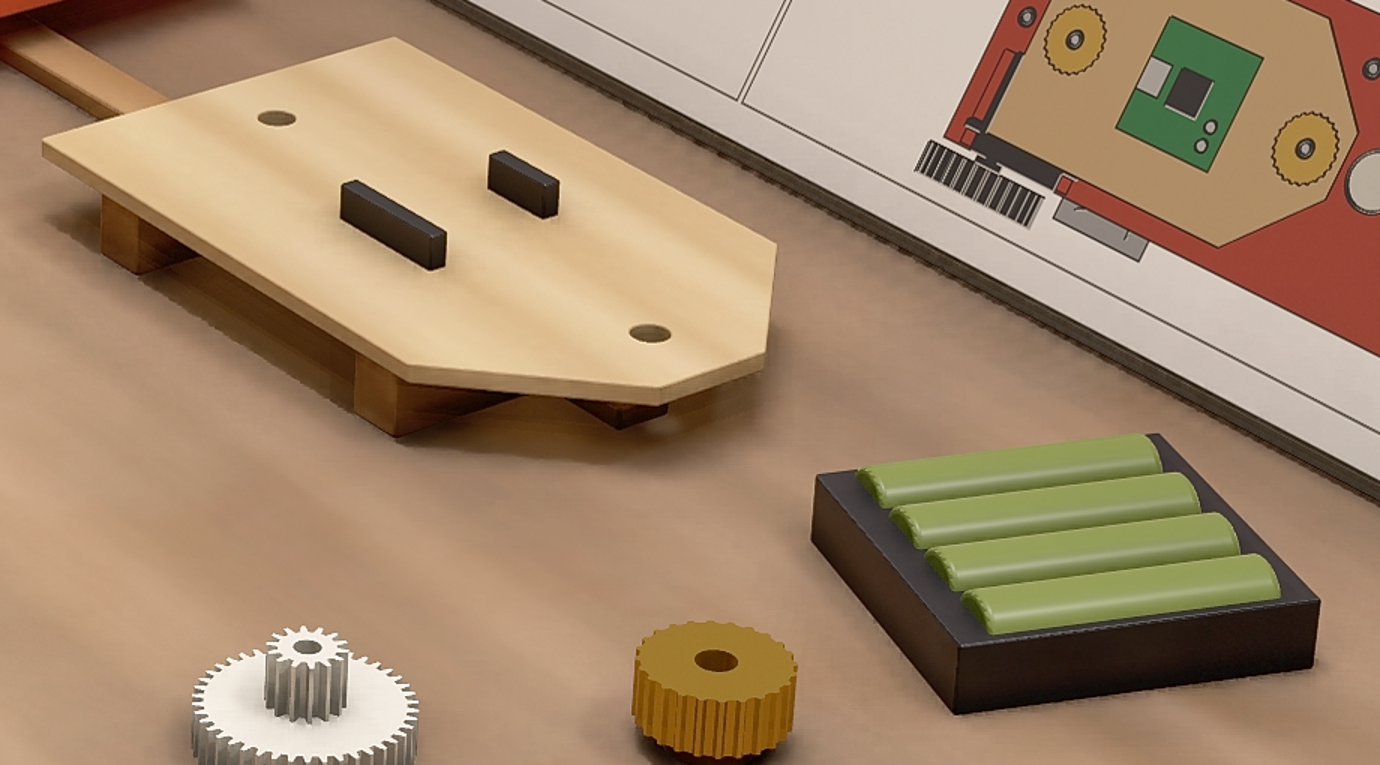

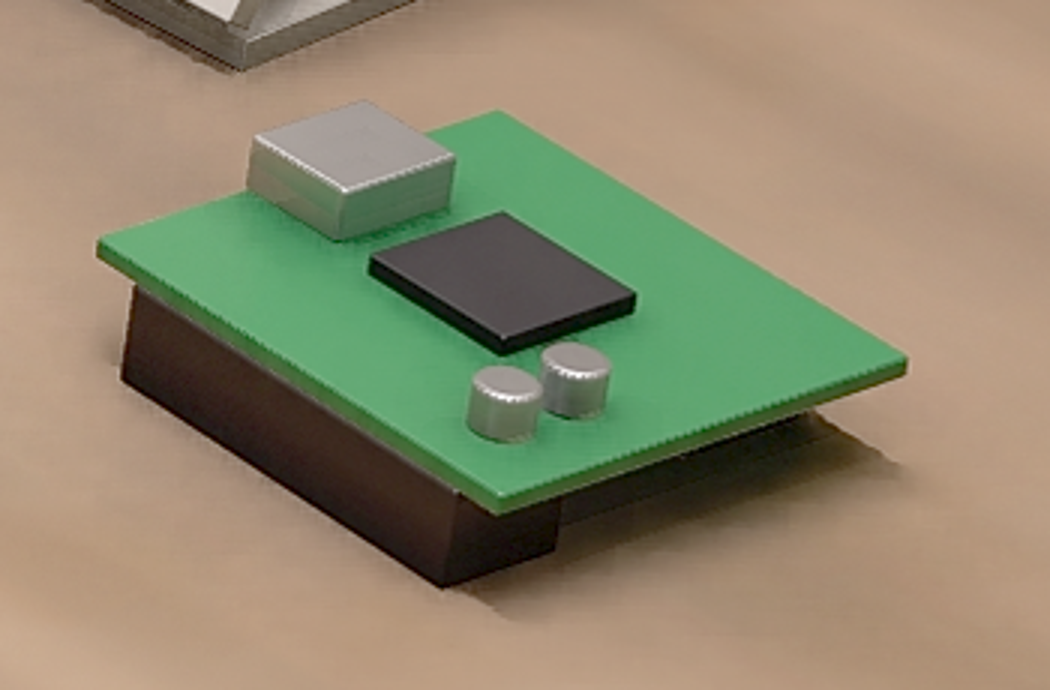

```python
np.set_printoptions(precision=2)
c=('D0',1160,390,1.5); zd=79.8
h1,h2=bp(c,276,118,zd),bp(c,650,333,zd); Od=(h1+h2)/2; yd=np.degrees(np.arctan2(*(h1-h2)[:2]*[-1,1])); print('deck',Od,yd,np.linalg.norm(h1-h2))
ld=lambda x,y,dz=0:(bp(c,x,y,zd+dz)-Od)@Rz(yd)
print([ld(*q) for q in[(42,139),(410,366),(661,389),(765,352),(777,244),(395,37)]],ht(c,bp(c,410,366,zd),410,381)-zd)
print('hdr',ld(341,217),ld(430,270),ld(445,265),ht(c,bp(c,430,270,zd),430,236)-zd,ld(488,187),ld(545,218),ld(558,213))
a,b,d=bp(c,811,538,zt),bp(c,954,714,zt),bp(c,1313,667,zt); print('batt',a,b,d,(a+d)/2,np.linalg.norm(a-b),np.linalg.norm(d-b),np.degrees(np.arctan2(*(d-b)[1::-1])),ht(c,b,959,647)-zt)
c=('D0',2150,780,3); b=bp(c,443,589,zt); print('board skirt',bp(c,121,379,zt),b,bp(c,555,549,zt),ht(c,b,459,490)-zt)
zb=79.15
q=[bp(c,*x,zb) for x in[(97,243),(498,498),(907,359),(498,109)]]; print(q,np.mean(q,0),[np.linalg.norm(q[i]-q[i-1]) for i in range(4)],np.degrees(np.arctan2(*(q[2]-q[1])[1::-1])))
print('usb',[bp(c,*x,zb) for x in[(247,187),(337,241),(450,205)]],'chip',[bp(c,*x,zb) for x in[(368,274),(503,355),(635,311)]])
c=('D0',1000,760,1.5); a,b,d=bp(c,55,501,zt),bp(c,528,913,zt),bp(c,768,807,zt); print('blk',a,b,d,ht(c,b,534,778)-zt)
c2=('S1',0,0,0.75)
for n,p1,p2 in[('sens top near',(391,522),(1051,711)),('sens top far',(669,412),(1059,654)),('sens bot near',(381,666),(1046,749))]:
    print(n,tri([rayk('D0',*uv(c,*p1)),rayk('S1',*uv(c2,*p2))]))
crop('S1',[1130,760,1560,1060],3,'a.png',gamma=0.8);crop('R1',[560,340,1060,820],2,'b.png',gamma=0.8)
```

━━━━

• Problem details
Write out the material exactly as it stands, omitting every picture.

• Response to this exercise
```python
np.set_printoptions(precision=2)
c=('D0',1160,390,1.5); zd=79.8
h1,h2=bp(c,276,118,zd),bp(c,650,333,zd); Od=(h1+h2)/2; yd=np.degrees(np.arctan2(*(h1-h2)[:2]*[-1,1])); print('deck',Od,yd,np.linalg.norm(h1-h2))
ld=lambda x,y,dz=0:(bp(c,x,y,zd+dz)-Od)@Rz(yd)
print([ld(*q) for q in[(42,139),(410,366),(661,389),(765,352),(777,244),(395,37)]],ht(c,bp(c,410,366,zd),410,381)-zd)
print('hdr',ld(341,217),ld(430,270),ld(445,265),ht(c,bp(c,430,270,zd),430,236)-zd,ld(488,187),ld(545,218),ld(558,213))
a,b,d=bp(c,811,538,zt),bp(c,954,714,zt),bp(c,1313,667,zt); print('batt',a,b,d,(a+d)/2,np.linalg.norm(a-b),np.linalg.norm(d-b),np.degrees(np.arctan2(*(d-b)[1::-1])),ht(c,b,959,647)-zt)
c=('D0',2150,780,3); b=bp(c,443,589,zt); print('board skirt',bp(c,121,379,zt),b,bp(c,555,549,zt),ht(c,b,459,490)-zt)
zb=79.15
q=[bp(c,*x,zb) for x in[(97,243),(498,498),(907,359),(498,109)]]; print(q,np.mean(q,0),[np.linalg.norm(q[i]-q[i-1]) for i in range(4)],np.degrees(np.arctan2(*(q[2]-q[1])[1::-1])))
print('usb',[bp(c,*x,zb) for x in[(247,187),(337,241),(450,205)]],'chip',[bp(c,*x,zb) for x in[(368,274),(503,355),(635,311)]])
c=('D0',1000,760,1.5); a,b,d=bp(c,55,501,zt),bp(c,528,913,zt),bp(c,768,807,zt); print('blk',a,b,d,ht(c,b,534,778)-zt)
c2=('S1',0,0,0.75)
for n,p1,p2 in[('sens top near',(391,522),(1051,711)),('sens top far',(669,412),(1059,654)),('sens bot near',(381,666),(1046,749))]:
    print(n,tri([rayk('D0',*uv(c,*p1)),rayk('S1',*uv(c2,*p2))]))
crop('S1',[1130,760,1560,1060],3,'a.png',gamma=0.8);crop('R1',[560,340,1060,820],2,'b.png',gamma=0.8)
```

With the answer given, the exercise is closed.